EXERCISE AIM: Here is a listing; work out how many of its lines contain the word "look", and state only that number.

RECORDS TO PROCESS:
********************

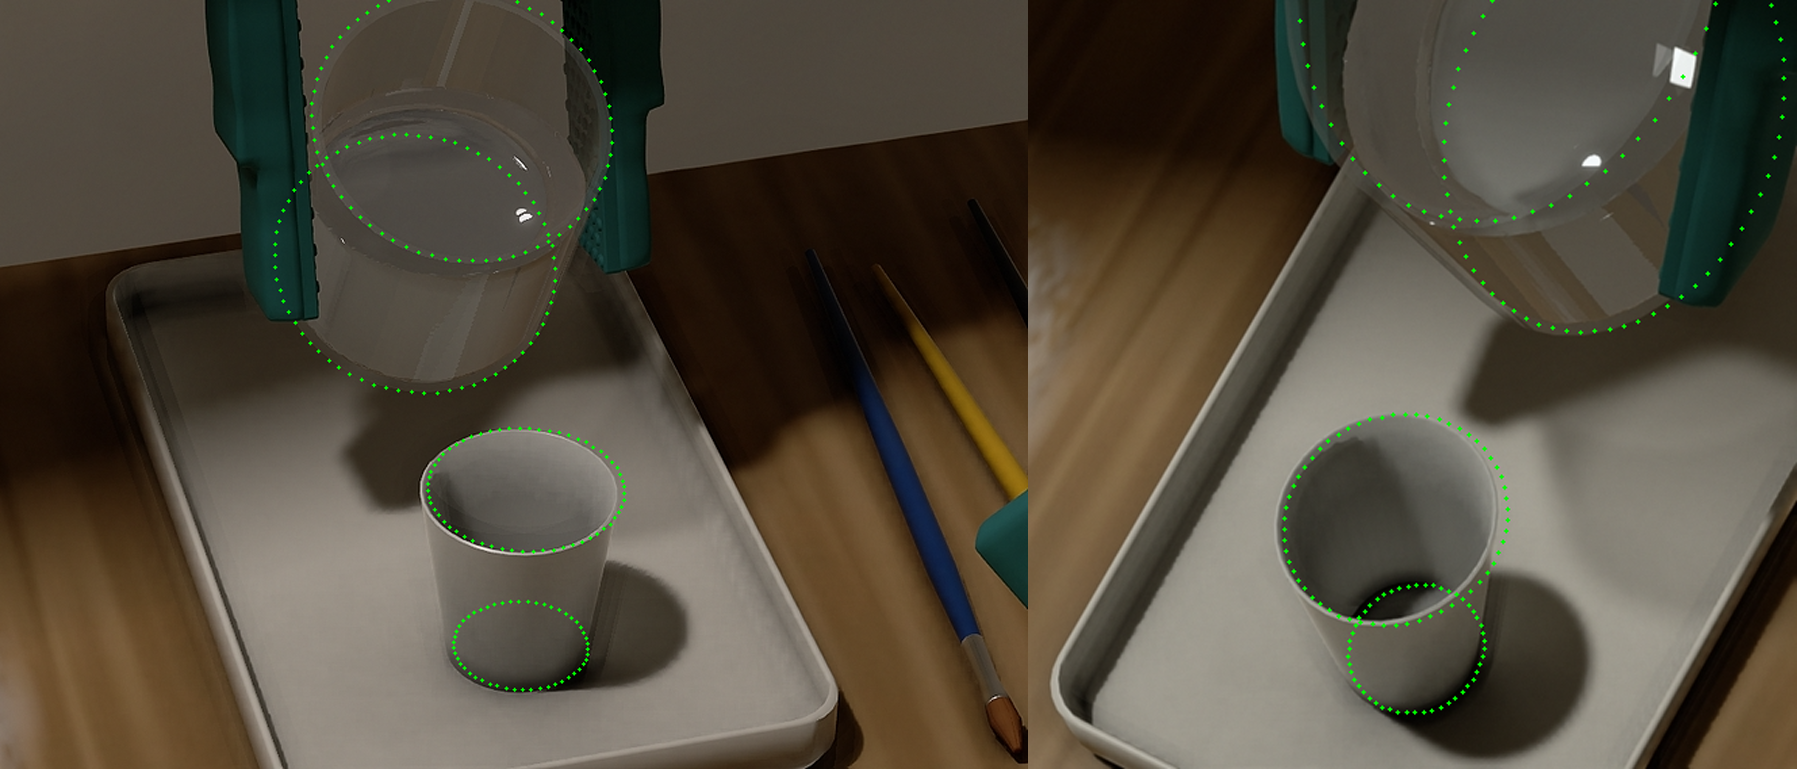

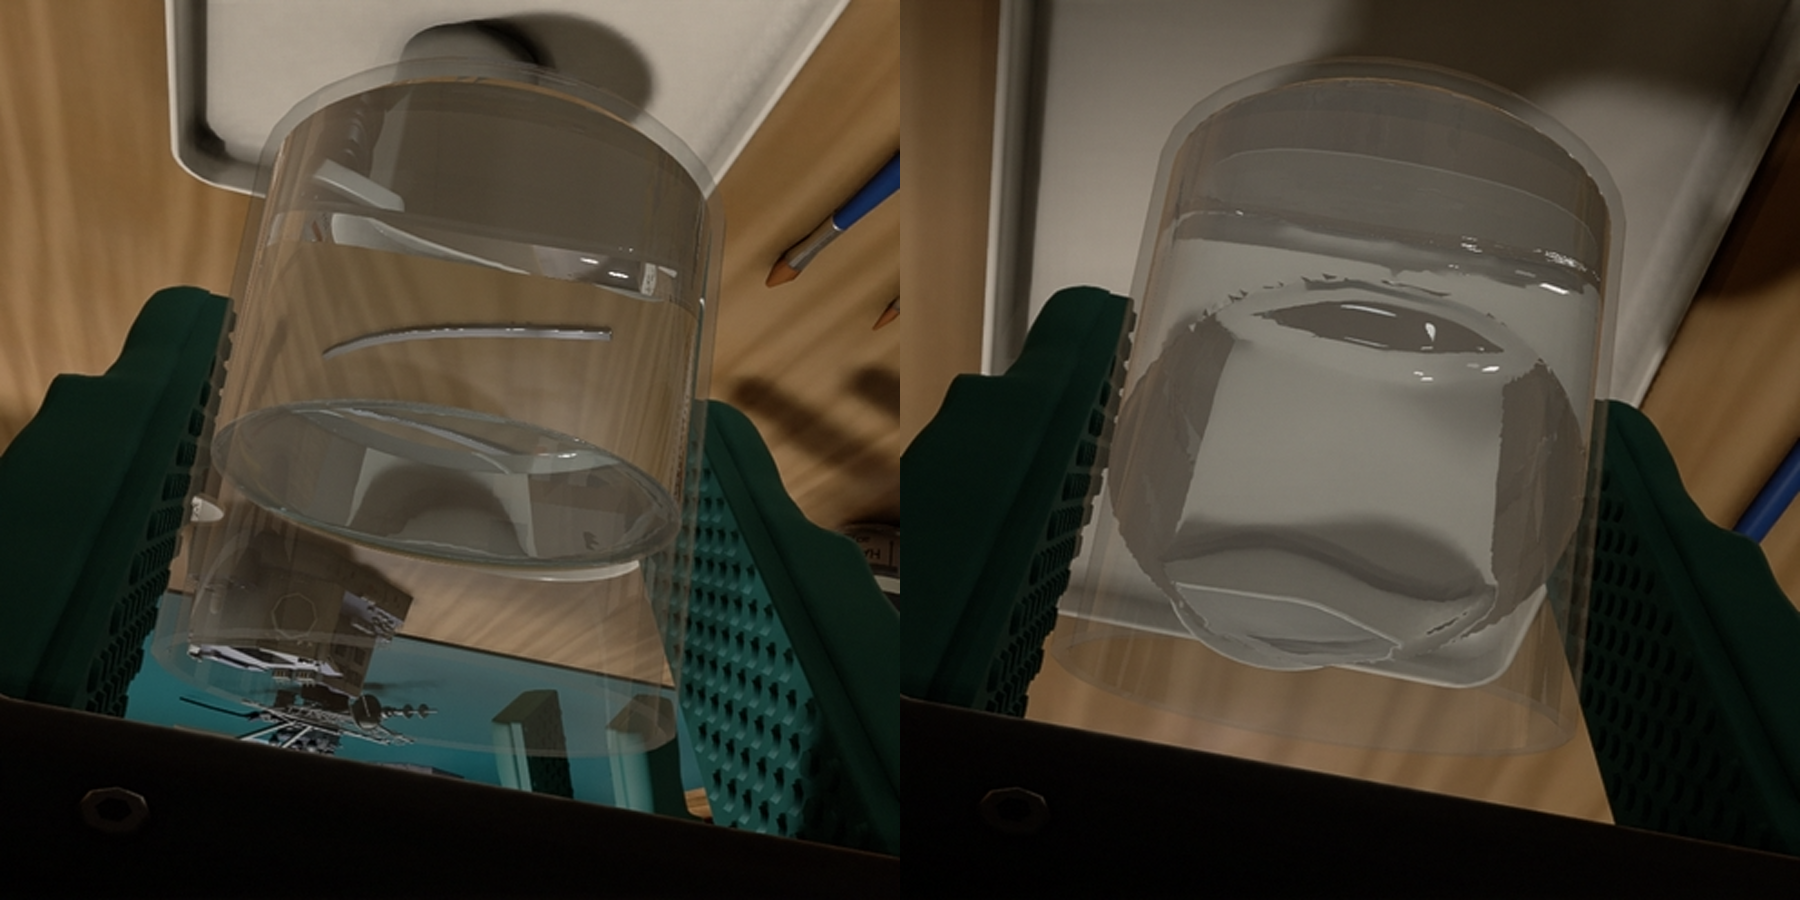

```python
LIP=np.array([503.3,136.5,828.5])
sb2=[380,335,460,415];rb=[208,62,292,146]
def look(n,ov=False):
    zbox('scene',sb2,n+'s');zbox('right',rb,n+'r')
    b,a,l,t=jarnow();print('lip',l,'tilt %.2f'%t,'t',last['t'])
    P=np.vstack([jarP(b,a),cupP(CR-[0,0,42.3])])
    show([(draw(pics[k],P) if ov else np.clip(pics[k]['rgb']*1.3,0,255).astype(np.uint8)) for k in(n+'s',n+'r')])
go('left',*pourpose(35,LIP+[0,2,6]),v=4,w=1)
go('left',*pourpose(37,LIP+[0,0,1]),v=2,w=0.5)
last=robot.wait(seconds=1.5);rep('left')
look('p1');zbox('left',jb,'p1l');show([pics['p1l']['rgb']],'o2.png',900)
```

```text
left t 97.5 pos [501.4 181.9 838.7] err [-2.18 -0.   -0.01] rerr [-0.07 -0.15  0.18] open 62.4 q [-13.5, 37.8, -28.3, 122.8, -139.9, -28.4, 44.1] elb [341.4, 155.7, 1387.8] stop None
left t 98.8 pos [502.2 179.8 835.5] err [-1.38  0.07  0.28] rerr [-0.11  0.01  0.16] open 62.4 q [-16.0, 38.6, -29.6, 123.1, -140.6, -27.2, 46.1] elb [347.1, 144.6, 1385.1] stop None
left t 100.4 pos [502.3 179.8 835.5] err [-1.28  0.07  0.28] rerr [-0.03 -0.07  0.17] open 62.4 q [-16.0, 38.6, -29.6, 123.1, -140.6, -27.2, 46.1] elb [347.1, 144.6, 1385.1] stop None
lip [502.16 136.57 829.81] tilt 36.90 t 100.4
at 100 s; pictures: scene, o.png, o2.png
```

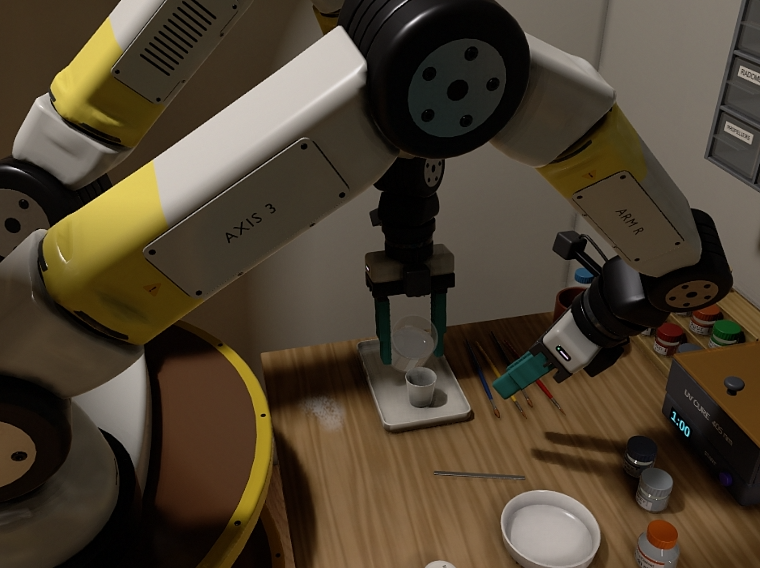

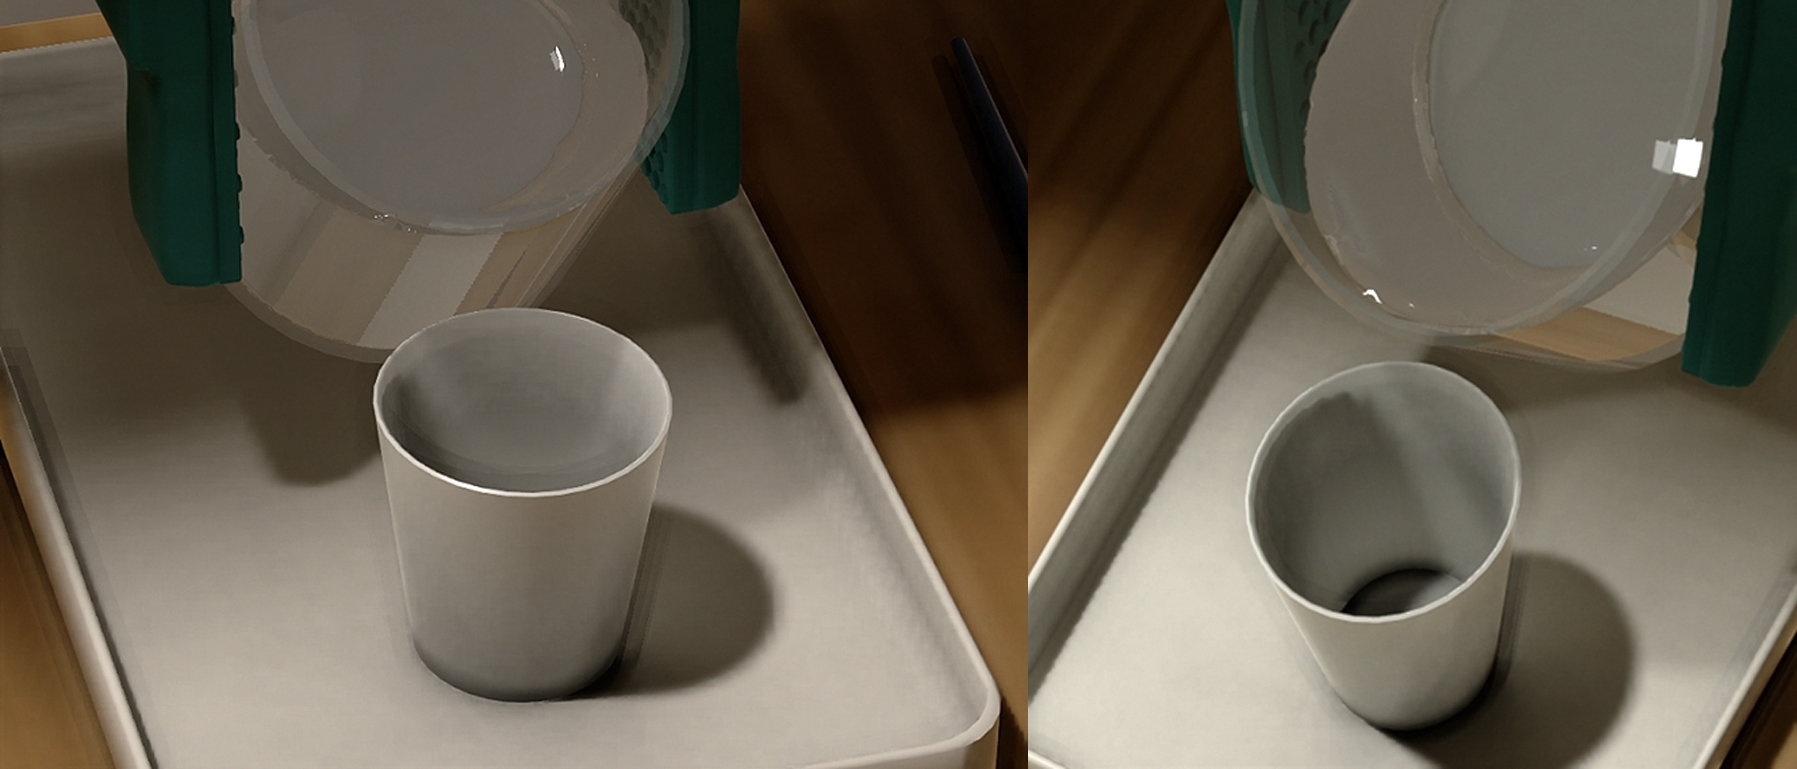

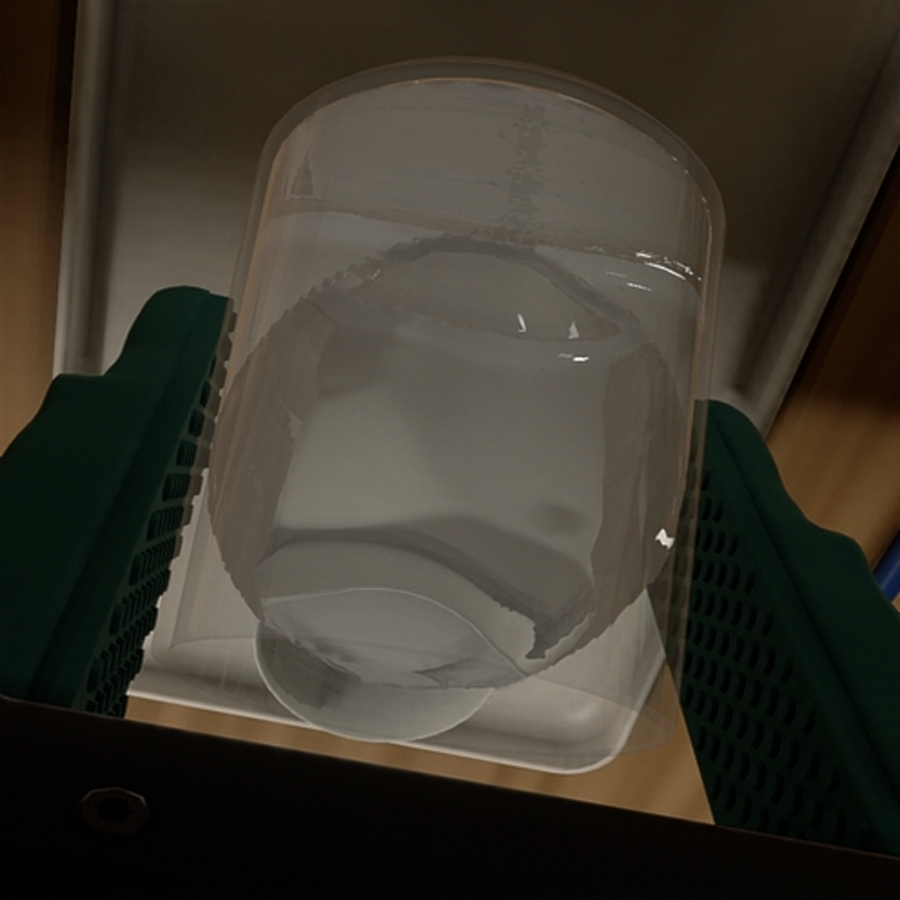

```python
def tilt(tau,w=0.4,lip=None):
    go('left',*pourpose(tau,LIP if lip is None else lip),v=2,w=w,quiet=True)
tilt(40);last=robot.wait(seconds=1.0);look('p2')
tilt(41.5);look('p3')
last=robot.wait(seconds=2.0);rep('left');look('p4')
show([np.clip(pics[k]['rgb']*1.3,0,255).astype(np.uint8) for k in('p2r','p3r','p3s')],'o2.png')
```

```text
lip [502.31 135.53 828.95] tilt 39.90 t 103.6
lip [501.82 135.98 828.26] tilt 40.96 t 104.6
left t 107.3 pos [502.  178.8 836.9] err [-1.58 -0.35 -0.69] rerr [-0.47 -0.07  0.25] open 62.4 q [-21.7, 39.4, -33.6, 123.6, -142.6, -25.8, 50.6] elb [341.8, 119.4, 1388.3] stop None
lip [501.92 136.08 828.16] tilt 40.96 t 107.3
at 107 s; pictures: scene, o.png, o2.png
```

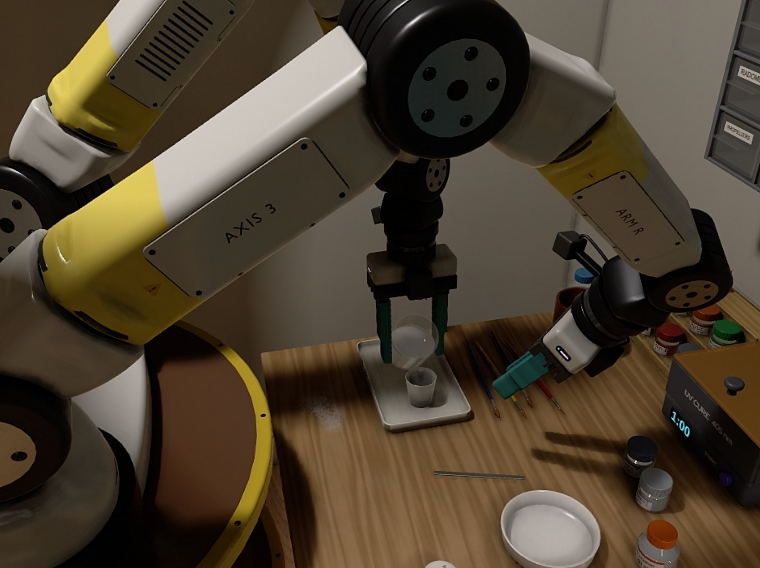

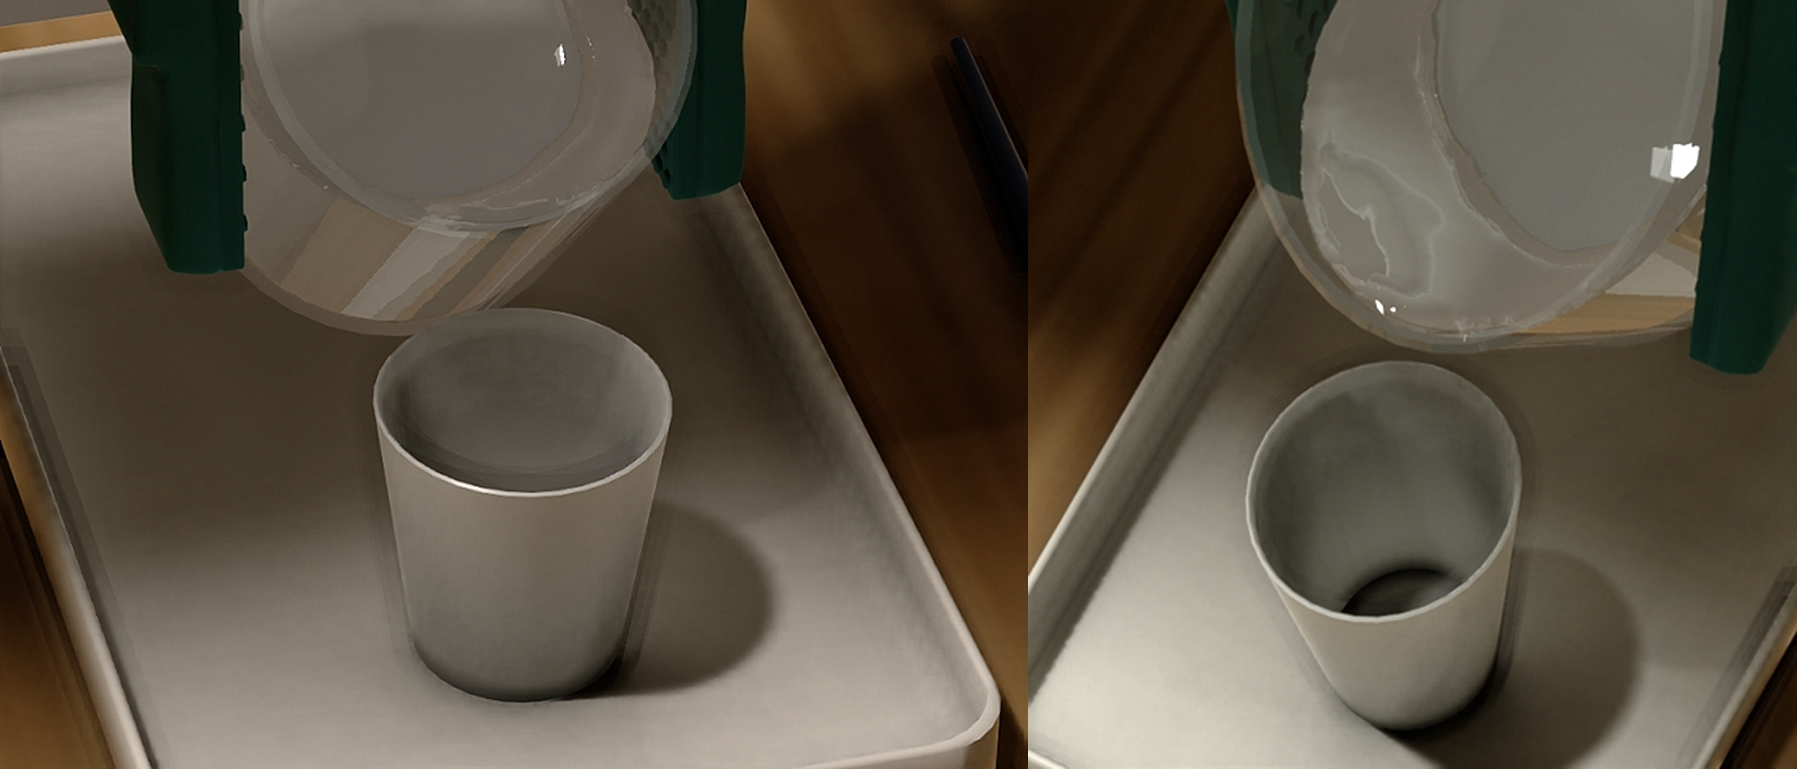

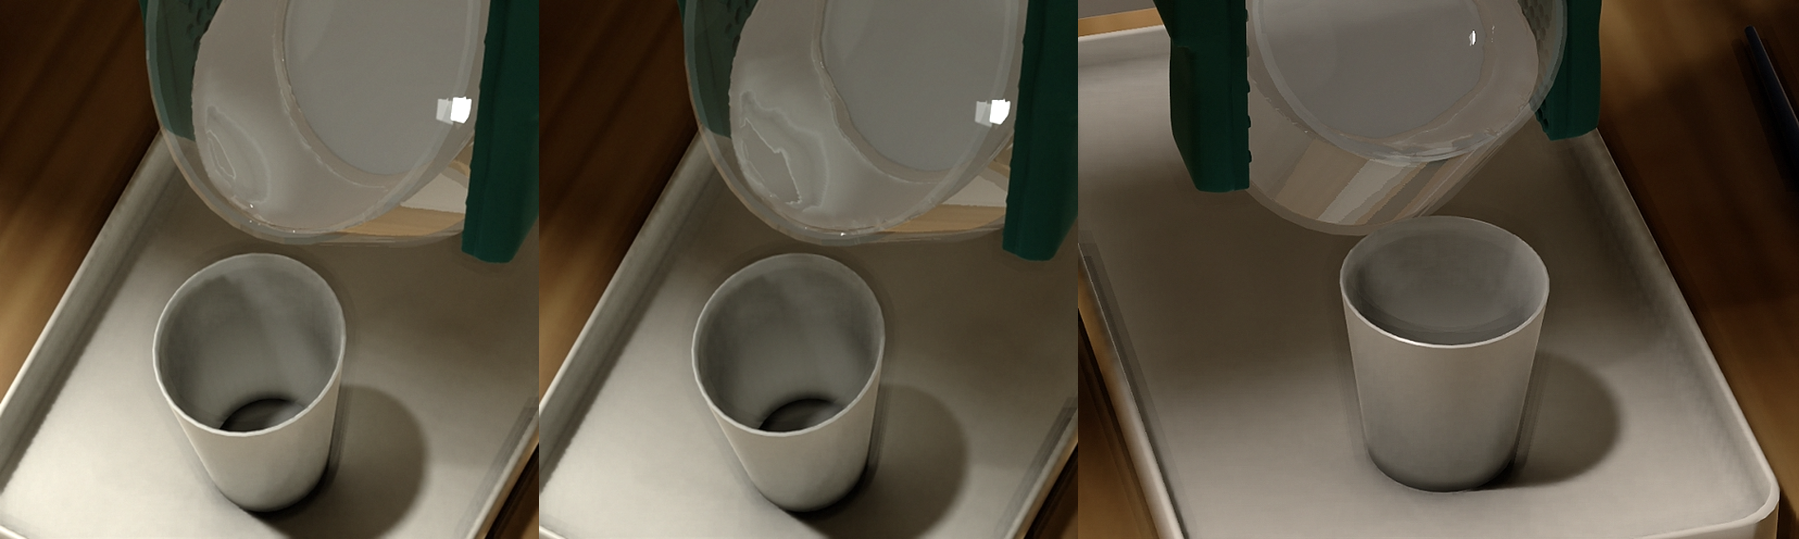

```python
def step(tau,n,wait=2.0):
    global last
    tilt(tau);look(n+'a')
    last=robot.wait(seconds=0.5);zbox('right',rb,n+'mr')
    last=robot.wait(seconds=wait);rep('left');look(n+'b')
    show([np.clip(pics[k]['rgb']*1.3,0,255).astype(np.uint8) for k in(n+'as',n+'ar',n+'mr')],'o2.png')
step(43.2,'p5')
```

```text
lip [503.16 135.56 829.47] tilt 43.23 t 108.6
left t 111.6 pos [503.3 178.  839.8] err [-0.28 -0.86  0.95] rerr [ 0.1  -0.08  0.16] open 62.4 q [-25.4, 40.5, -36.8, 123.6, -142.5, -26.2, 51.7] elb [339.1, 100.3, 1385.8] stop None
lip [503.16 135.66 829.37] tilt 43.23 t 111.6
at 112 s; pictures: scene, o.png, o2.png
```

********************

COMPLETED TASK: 7